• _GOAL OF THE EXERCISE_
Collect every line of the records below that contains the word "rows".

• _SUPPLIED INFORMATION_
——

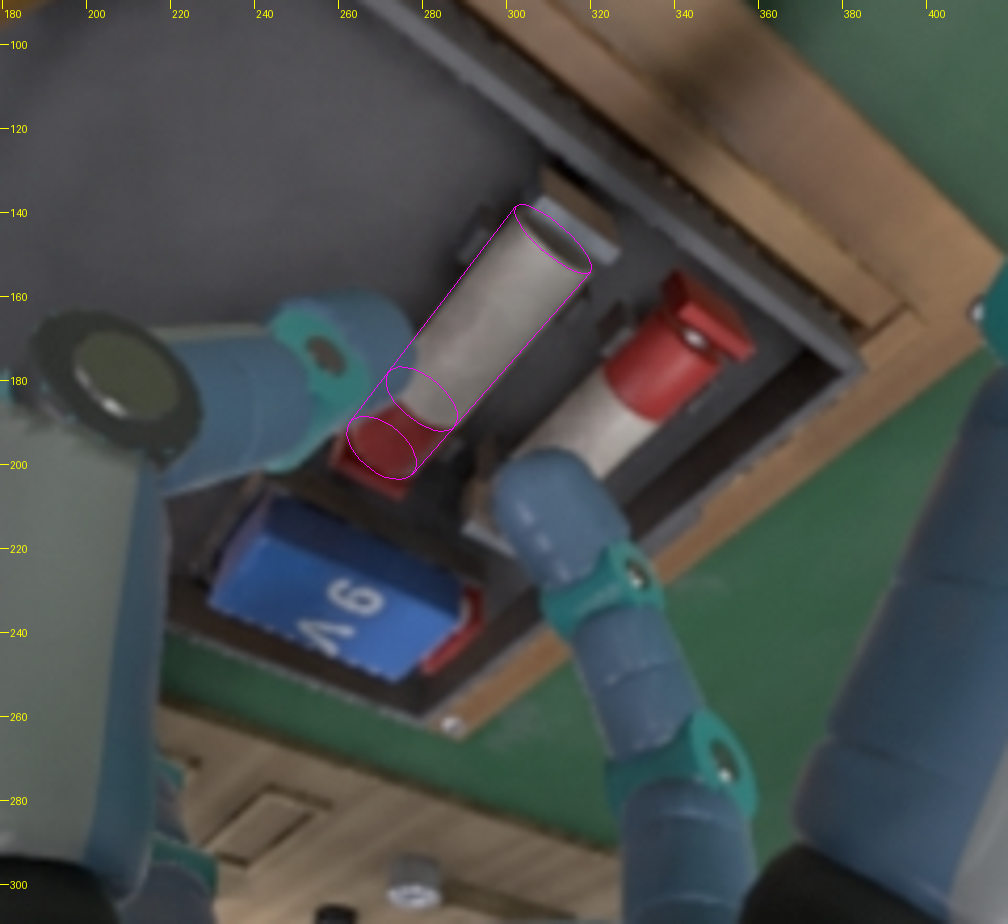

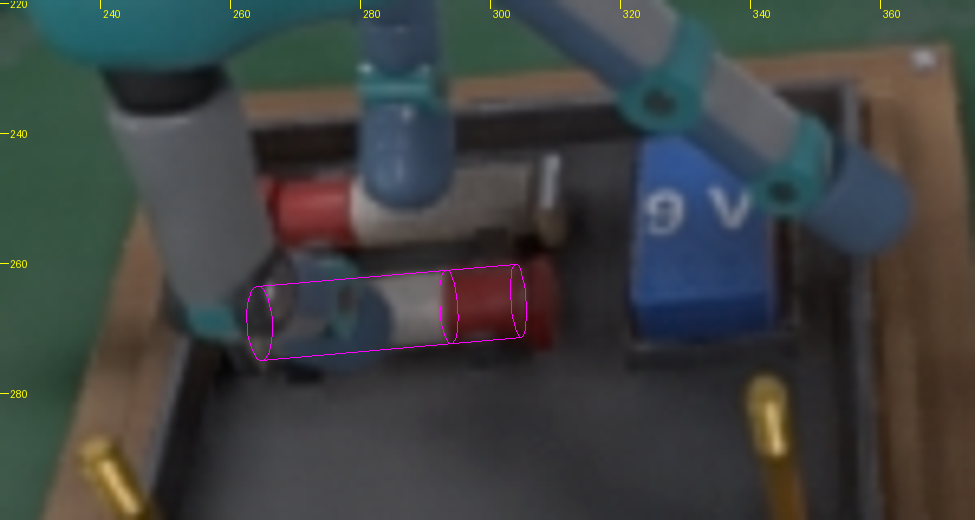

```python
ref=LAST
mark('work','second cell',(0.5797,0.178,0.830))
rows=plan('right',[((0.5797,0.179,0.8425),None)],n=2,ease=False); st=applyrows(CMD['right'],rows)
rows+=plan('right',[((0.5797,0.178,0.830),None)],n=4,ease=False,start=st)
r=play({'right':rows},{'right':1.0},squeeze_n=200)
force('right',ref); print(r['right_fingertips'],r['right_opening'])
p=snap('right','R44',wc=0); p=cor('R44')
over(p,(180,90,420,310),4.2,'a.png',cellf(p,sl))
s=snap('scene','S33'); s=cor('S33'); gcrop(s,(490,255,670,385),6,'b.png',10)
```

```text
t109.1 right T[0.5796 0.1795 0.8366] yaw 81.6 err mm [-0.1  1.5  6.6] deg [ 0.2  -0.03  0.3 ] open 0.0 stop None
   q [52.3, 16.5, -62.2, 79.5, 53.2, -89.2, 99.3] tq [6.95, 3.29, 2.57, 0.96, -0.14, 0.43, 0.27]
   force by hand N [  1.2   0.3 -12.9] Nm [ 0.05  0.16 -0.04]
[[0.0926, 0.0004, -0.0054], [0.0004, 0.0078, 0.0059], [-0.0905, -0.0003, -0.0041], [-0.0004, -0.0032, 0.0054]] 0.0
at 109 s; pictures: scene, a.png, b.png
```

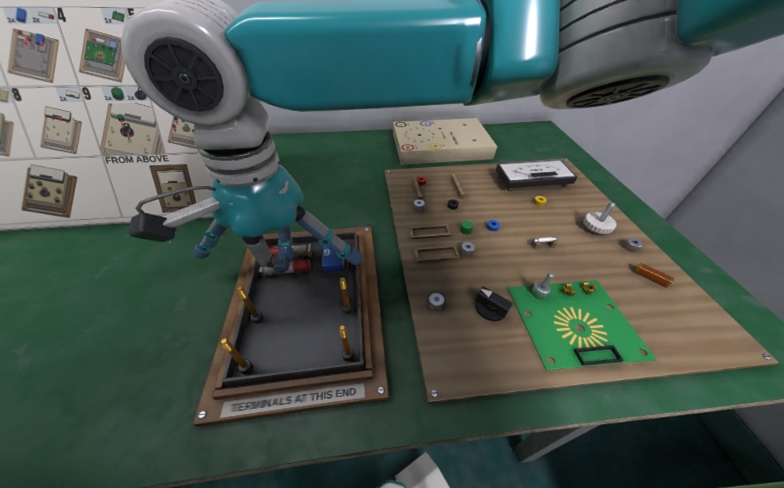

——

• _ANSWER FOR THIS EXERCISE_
rows=plan('right',[((0.5797,0.179,0.8425),None)],n=2,ease=False); st=applyrows(CMD['right'],rows)
rows+=plan('right',[((0.5797,0.178,0.830),None)],n=4,ease=False,start=st)
r=play({'right':rows},{'right':1.0},squeeze_n=200)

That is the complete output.